Ваня подошел, начал оглаживать.
- Ты же меня чуть не убил, - сказал Ваня. - Успокойся, все прошло. Я с тобой… Ты же сам мне говорил, что «нам на пару ничего не страшно». Говорил?
И конь, точно понимал каждое его слово, успокоился и вдруг виновато опустил голову.
- Ничего! - утешал его Ваня. - Бывает… Перепугался? Ты уж больше на меня не прыгай.
Конь фыркнул и прижался головой к мальчику, мол, извини, больше не повторится.
Саднит локоть… Но эта боль светлая, на минуту крапивой обожгла и растаяла, не похожа на жуткое бесформенное чудовище, что поднимается откуда-то изнутри, когда каждая капелька твоего тела цепенеет от ужаса, корчится от муки в предчувствии гибели.
Стучит, плюется огнем и смертью ручной пулемет «Льюис». Пулеметчик Алеша - китаец. Чистокровник китаец из Хунани. Он всегда спокоен и ничего не боится. Эскадрон откатывается вдоль берегов Соленого озера, один Алеша сдерживает бандитов, иначе бы они развернулись в лаву и порубали бы отступающих.
Стучит пулемет…
Цыбин, в разорванной на спине кожанке, в последних рядах. Коня под ним убило.
- Ванька! Сидорихин! - зовет он мальчишку. - Сдвигайся на холку, я в твое седло сяду. Отходи! Алеша, отходи! Ставь пулемет на тачанку. Садись по двое! Сидай!
Они скачут на Беляке. Цыбин хрипит в затылок Ванюше. «Отберет коня, - появляется мысль, - или кому-нибудь прикажет передать».
В низине эскадрон остановился… Здесь весной тоже было озеро, но солнце высушило воду, на растрескавшейся, похожей на паркет земле налет беловато-грязной соли, под копытами хрустят сухие стебли. Растет трава… Растет травка, умудряется расти даже на солончаке.
- Докладывай, докладывай, востряк! - распекает Цыбин командира первого взвода. - Кто за разведку в ответе? Кто засаду проглядел? Убью как гниду.
- Разведчики погибли, - отвечает взводный. - Стороной прошли, их в спины постреляли.
- Потери? Командиров ко мне!
Кроме разведчиков погибло еще четырнадцать бойцов. Раненых много. Даже Алешу-китайца царапнуло по лбу. Ваня оторвал от нижней рубашки подол, завязал пулеметчику голову.
- Шибко спасибо! - пожал ему руку Алеша. - Помоги зарядить магазины.
Самое тяжелое - бандиты покалечили коней. Раненых лошадей отпустили в степь, авось выходятся, не пристреливать же боевого друга. Но лошади не хотели уходить, стояли, как стреноженные, тоскливо смотрели вслед уходящим.

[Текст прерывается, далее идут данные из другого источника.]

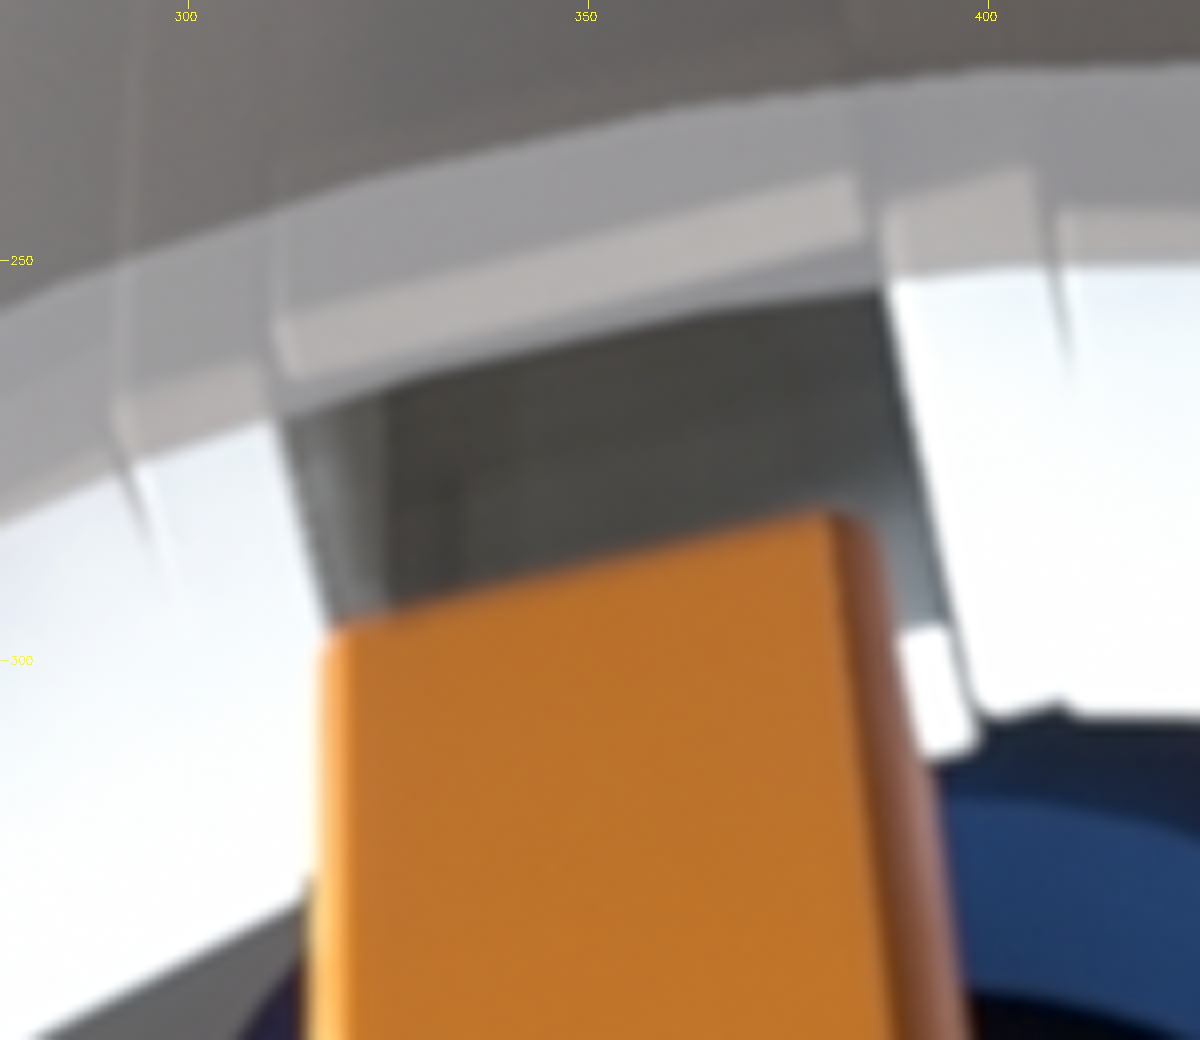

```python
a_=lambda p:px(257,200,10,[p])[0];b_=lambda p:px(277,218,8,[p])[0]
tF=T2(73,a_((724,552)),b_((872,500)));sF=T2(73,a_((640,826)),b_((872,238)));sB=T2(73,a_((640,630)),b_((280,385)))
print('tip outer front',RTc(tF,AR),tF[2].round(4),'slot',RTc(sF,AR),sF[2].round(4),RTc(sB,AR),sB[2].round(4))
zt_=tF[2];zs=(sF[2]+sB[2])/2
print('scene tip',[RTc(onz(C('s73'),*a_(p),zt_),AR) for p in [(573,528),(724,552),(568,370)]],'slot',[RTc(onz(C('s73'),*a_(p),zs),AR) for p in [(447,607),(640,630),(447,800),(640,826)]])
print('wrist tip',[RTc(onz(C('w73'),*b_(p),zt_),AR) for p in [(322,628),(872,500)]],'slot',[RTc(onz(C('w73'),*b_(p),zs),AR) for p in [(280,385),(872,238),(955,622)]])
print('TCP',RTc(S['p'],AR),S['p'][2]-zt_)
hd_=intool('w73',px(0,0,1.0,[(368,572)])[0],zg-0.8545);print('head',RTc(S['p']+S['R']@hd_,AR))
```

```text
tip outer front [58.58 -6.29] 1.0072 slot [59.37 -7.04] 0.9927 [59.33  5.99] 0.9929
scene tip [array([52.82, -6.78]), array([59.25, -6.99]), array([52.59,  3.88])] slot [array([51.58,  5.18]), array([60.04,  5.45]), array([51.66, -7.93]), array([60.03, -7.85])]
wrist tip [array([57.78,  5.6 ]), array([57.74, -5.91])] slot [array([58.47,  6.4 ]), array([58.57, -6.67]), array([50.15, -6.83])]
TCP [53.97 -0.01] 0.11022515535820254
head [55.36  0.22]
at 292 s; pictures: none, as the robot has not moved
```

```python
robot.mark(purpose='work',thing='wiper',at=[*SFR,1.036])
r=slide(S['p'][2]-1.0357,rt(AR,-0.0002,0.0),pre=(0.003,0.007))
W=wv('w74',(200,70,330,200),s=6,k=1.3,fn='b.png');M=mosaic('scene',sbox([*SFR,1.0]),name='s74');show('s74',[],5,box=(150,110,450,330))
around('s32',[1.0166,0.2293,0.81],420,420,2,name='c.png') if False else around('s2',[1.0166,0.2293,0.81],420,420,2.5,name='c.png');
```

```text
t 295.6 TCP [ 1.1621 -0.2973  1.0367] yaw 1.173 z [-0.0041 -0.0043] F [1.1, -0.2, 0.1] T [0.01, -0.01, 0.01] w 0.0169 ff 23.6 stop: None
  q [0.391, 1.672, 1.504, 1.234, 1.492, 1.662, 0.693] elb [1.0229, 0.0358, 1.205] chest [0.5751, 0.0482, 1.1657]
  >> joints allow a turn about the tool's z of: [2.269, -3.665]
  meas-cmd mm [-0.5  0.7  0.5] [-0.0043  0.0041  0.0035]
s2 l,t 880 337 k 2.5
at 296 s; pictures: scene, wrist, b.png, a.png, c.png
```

Солнце взбесилось. Бьет жарой, как беляки из пулемета. Во рту сухо и горько. Сколько хватает глаз - засохшая полынь-трава, от нее ветер пропитался горечью.
- Боеспособность паршивая! - подвел итог Цыбин.

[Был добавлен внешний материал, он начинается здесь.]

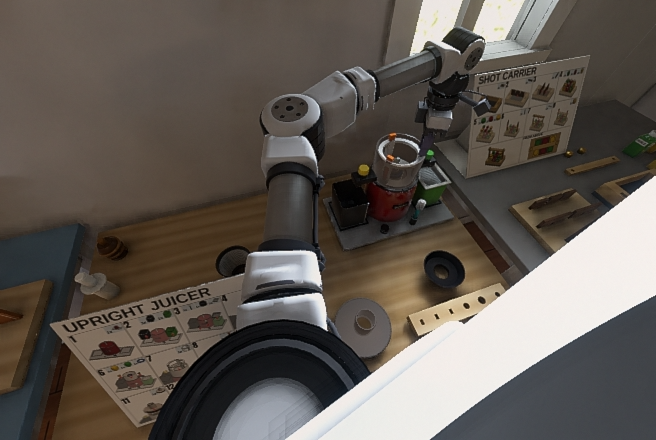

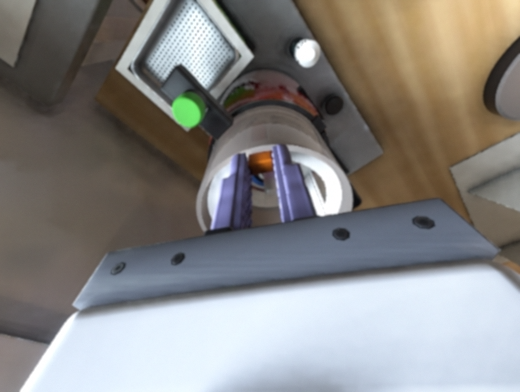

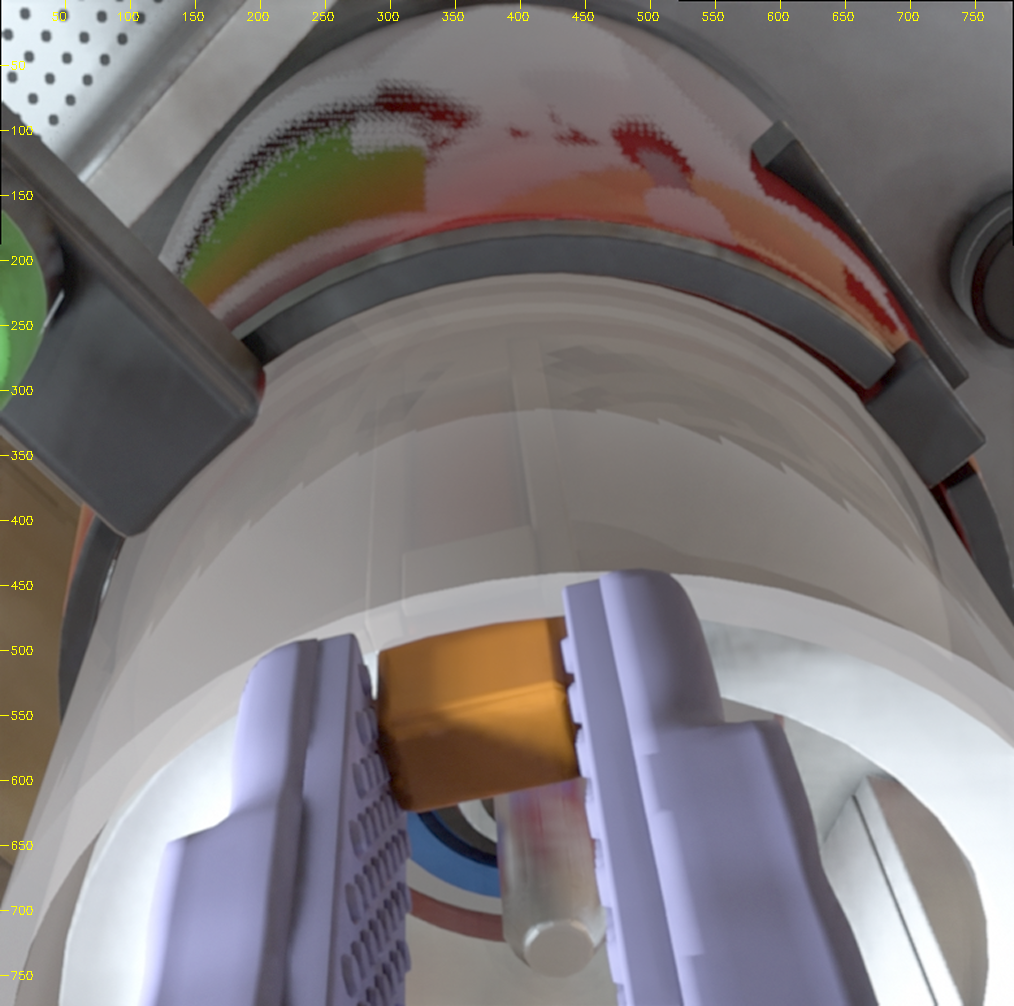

Кто-то подвел ему лошадь убитого разведчика. Многие бойцы идут пешком, несут седла, с вожделением посматривают на Беляка.
- Есть из местных? - спрашивает Цыбин.
Но никого из местных казаков в эскадроне не оказалось.

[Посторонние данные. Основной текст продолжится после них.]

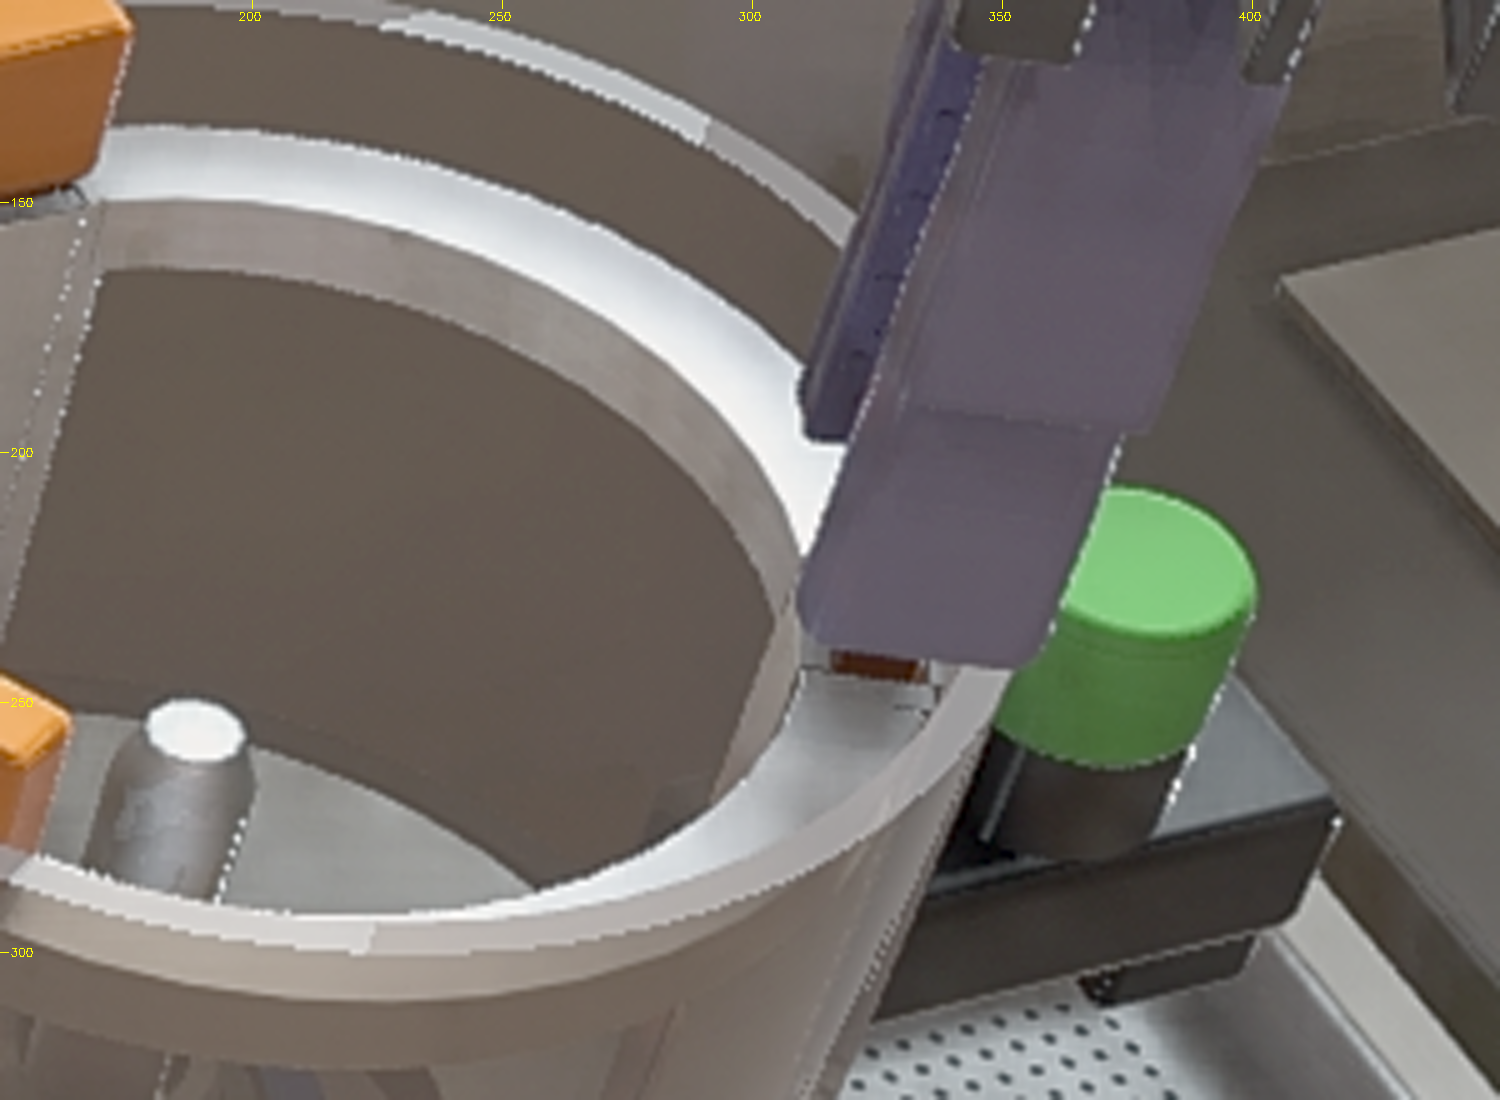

- Як нэ повизэ, так нэ повизэ, - вздыхает Цыбин. - Колодцы есть, а где? Никто не знает, шукай иголку в стогу. Шевелись! Второй взвод выставь охранение, а то опять в засаду втюримся.
Воздух дрожит, степь дышит зноем. От жажды невозможно говорить, языки распухли и стали шершавыми, как напильник.
Ванюша едет в стороне, боится, что отберут коня. Подводу он увидел первым - глаз молодой, цепкий. Ваня поскакал. Казак - видно, местный житель - стоял с подводой у неприметного издалека колодезного сруба.
- Здравствуй, дядя! - сказал Ваня. - Колодец не высох?
Дядя, бородатый мужик в лохматой бараньей шапке, смотрит зверем. Вполне возможно, что тоже бандит, кто докажет обратное? Никто, разве только шашка или пуля станут свидетелями, на чьей он стороне, и кто-то вскрикнет, упадет на спину коня, сползет кулем, ударится о выжженную землю, да в чистом голубом небе закружит коршун.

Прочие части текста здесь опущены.